I didn’t like Dope. So many of my people love it, I didn’t wanna be that no-fun-having-Timberland-wearing-keyboard-clacking-ass-muhf*ckaover-there.

But let me clarify: I think Dope isn’t a great film. It’s an okay film with great elements, a killer and reminiscent soundtrack, and good ideas.

 But a great film it is not.

*ducks*

“Why,” you ask? The Black Nerd Zeitgeist.

Before we get into what that could possibly mean, let me tell you why I’m mad doe. Buckle your seatbelts and put that chicken in the oven, we’re gonna be here awhile.

Tone

I was excited to see the movie. Like, genuinely excited. The marketing for the film — from Sundance buzz to industry word of mouth, made me believe that Dope couldn’t be missed.

Having now seen the film, though? Well, I don’t know how to feel.

Directed by Rick Famuyiwa, Dope is a spiritual successor to ’90s-’00s black film, specifically his own first effort, The Wood. Dope follows teenager Malcolm and his friends Diggy and Jib as they navigate the perils of being young, brown, and a little out of place in the ‘hoods of LA.

By all means, this is a coming-of-age film. But it’s also an experiment in marketing and writing to young “millennials” and whatever cutesy name they’re calling the kids born on and after 1998.

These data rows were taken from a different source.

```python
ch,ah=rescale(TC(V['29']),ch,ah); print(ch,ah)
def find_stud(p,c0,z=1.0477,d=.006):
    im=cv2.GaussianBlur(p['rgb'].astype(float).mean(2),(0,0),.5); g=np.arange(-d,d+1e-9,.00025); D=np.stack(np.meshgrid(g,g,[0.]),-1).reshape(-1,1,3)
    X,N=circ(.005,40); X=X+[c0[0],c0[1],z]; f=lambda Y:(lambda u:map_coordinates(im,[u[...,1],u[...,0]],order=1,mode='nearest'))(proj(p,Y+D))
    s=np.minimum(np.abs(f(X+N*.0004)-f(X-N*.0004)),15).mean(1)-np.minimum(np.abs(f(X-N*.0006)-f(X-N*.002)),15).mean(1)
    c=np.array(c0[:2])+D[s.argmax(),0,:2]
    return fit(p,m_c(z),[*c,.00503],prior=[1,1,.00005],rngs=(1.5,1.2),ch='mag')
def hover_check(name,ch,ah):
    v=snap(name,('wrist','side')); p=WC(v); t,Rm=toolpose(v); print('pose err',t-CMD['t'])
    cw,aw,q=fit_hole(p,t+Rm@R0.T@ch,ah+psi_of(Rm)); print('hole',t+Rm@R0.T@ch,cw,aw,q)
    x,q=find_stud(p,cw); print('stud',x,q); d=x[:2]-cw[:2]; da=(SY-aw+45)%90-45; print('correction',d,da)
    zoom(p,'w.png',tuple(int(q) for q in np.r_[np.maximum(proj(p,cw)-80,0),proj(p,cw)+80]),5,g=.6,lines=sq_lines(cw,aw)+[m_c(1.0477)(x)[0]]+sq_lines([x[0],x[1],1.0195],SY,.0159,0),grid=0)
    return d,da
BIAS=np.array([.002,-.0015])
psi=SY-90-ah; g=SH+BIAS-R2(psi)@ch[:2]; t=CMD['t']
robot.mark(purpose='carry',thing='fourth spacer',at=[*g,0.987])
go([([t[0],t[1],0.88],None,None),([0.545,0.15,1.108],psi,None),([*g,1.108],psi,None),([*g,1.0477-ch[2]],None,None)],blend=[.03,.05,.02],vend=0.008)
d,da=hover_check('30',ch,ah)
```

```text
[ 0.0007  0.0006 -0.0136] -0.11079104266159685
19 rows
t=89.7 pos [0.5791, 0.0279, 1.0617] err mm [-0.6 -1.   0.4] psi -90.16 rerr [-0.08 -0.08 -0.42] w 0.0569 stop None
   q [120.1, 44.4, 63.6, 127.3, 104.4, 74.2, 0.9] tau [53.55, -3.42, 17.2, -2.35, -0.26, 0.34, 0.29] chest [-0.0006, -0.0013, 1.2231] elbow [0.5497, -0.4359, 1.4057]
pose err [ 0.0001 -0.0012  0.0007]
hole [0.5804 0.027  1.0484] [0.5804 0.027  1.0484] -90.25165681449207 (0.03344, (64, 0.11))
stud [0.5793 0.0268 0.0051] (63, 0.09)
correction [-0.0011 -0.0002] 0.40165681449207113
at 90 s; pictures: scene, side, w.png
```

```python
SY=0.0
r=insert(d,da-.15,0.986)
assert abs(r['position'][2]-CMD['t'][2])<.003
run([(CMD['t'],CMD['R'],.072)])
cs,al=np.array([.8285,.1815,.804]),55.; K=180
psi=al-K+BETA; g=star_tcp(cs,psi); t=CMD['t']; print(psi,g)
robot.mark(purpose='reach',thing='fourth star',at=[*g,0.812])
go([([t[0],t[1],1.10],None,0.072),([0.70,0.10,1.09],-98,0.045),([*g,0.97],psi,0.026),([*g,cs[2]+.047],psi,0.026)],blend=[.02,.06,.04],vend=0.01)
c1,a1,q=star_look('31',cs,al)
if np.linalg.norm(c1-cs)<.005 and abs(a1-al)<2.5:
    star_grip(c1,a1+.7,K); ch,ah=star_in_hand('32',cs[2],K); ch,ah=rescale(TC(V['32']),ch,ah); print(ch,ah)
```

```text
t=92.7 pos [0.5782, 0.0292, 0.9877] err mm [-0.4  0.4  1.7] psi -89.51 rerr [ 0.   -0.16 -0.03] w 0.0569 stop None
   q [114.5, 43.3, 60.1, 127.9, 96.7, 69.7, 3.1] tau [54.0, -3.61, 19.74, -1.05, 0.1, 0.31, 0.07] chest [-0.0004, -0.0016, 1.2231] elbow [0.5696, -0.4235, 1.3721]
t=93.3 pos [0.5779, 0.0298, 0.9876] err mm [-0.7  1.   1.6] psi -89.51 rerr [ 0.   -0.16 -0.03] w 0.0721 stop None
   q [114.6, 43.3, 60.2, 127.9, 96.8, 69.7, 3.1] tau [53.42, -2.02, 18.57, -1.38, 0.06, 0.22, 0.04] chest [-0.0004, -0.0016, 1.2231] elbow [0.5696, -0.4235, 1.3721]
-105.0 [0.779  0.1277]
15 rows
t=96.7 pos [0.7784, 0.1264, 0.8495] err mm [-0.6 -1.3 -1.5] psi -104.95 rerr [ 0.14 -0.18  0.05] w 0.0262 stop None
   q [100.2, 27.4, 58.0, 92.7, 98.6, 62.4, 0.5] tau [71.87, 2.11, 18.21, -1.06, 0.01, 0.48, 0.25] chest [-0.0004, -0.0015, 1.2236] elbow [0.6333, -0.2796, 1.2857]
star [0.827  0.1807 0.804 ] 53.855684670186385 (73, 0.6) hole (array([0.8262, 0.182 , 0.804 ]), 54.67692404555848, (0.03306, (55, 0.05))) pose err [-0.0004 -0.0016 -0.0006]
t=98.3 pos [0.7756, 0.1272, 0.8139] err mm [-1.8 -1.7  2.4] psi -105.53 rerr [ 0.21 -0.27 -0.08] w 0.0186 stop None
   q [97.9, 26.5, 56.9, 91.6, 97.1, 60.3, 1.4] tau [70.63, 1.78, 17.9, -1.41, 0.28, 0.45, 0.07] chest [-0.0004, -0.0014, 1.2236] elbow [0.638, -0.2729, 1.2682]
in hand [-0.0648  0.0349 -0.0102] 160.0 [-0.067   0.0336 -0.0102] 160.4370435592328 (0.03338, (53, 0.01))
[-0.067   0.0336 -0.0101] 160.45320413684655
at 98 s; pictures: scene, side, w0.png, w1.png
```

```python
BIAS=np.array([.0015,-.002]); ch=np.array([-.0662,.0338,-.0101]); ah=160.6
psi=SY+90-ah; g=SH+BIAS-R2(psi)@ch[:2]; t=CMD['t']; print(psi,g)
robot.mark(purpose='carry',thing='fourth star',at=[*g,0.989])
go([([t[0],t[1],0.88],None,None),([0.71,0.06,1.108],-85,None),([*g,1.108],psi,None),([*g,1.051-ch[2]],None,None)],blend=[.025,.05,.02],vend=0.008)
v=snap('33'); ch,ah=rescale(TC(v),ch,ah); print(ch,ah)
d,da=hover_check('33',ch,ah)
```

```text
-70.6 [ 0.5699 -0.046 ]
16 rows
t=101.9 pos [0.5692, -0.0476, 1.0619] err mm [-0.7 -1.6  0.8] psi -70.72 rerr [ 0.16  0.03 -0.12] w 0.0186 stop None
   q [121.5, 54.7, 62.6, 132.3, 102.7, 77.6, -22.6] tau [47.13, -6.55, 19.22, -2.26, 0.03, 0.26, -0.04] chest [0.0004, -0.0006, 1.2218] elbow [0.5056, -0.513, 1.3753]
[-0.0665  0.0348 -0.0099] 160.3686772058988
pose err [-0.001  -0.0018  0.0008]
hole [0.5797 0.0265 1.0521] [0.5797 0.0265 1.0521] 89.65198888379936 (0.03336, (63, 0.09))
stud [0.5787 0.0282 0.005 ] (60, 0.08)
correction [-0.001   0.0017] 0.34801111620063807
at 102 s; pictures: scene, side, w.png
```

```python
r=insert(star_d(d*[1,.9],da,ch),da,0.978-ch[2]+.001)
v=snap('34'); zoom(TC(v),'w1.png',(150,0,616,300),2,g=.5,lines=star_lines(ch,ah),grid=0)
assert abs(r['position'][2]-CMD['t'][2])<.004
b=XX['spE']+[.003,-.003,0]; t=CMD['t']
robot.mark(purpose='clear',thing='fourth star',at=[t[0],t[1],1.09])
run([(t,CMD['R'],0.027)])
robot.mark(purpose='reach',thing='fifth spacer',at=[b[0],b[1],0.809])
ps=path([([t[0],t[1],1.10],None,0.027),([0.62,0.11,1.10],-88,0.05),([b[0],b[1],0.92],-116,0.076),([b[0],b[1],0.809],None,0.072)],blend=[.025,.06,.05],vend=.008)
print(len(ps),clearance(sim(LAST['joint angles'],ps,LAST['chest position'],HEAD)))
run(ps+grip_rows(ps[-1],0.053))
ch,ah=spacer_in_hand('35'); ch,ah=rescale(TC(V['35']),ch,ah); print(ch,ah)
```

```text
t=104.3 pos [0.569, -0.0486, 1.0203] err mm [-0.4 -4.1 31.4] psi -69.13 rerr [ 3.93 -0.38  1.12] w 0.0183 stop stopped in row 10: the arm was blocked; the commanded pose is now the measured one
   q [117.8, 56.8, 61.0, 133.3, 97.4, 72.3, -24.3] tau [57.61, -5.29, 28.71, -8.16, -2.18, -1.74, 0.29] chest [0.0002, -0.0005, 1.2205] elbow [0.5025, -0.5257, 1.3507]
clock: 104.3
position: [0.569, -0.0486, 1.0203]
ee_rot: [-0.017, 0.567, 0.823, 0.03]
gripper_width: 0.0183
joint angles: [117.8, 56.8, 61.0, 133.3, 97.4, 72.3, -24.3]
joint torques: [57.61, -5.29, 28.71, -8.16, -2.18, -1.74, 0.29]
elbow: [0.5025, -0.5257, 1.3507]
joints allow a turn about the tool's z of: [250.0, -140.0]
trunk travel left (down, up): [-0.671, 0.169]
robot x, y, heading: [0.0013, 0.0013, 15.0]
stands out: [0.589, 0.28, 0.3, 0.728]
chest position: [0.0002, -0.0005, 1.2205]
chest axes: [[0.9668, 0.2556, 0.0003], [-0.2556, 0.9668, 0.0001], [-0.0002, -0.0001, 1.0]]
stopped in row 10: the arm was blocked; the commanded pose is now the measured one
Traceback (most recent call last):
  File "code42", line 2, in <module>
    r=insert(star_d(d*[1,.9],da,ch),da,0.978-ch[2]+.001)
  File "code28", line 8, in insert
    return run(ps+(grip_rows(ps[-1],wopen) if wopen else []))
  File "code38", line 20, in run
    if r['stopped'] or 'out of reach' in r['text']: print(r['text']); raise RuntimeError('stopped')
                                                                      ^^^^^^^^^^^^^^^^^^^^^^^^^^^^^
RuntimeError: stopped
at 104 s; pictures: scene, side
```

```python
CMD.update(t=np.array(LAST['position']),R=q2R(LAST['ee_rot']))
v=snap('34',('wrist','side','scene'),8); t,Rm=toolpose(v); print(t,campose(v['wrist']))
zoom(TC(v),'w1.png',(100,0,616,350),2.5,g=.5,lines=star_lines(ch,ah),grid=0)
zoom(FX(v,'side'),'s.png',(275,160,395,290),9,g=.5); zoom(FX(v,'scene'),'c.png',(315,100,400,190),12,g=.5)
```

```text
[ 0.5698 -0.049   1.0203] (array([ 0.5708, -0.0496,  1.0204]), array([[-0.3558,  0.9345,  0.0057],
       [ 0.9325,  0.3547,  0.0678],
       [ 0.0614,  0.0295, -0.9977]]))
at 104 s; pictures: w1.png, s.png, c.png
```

I say this because the film strains itself to be young. There’s a consistent vibe of trying to push youth, both as an idea and an experience. From explaining bitcoin to a social media sequence reminiscent of The Unbreakable Kimmie Schmidt’s first few episodes, fast cuts, social media slang, cell phone pings and bright colors are all utilized to translate the digital-millennial experience onto film. And, for the most part, it works.

However the film falls apart way too often because, like Malcolm, it doesn’t know who or what it is. When the film hits its notes, the moments are high and you’re tucked inside Dope’s narrative world. However, most of the film is trying so hard to find itself that it dances on the “1’s” and “3’s” of its own drum. This makes for a grating and uneven watching experience, where you feel just as uncomfortable as the teenagers running around on-screen.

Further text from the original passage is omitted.